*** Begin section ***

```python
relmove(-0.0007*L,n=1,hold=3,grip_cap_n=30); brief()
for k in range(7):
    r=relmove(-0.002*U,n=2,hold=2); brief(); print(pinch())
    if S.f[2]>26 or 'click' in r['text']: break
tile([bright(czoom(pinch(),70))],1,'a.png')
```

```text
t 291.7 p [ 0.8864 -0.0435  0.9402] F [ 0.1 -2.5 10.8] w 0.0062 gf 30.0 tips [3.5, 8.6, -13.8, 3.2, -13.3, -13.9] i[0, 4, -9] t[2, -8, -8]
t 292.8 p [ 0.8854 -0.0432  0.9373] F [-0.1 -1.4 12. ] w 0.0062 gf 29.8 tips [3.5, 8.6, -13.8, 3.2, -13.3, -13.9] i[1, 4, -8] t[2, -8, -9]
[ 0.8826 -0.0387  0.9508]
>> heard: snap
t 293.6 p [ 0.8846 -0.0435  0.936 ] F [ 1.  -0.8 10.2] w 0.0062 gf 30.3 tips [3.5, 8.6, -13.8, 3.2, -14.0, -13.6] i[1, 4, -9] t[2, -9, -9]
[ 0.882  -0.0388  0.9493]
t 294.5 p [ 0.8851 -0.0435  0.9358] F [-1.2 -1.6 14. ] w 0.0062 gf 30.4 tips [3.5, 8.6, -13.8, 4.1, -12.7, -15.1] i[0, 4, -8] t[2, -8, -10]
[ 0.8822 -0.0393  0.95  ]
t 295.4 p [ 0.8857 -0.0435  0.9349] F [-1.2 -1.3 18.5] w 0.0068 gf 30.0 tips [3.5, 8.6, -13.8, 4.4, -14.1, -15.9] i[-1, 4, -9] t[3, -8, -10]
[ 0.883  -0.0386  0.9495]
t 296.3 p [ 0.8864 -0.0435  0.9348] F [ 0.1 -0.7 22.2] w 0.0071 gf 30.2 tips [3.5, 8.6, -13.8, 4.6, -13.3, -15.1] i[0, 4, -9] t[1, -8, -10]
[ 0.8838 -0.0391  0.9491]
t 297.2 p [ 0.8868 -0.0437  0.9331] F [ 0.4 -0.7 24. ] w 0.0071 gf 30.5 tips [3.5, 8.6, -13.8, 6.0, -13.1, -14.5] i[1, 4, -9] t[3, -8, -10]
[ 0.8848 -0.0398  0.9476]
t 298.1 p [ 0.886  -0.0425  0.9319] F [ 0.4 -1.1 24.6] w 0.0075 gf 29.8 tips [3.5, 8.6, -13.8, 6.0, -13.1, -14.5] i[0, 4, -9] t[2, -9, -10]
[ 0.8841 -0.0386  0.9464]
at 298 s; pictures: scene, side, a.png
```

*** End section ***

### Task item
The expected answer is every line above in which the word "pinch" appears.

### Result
    r=relmove(-0.002*U,n=2,hold=2); brief(); print(pinch())
tile([bright(czoom(pinch(),70))],1,'a.png')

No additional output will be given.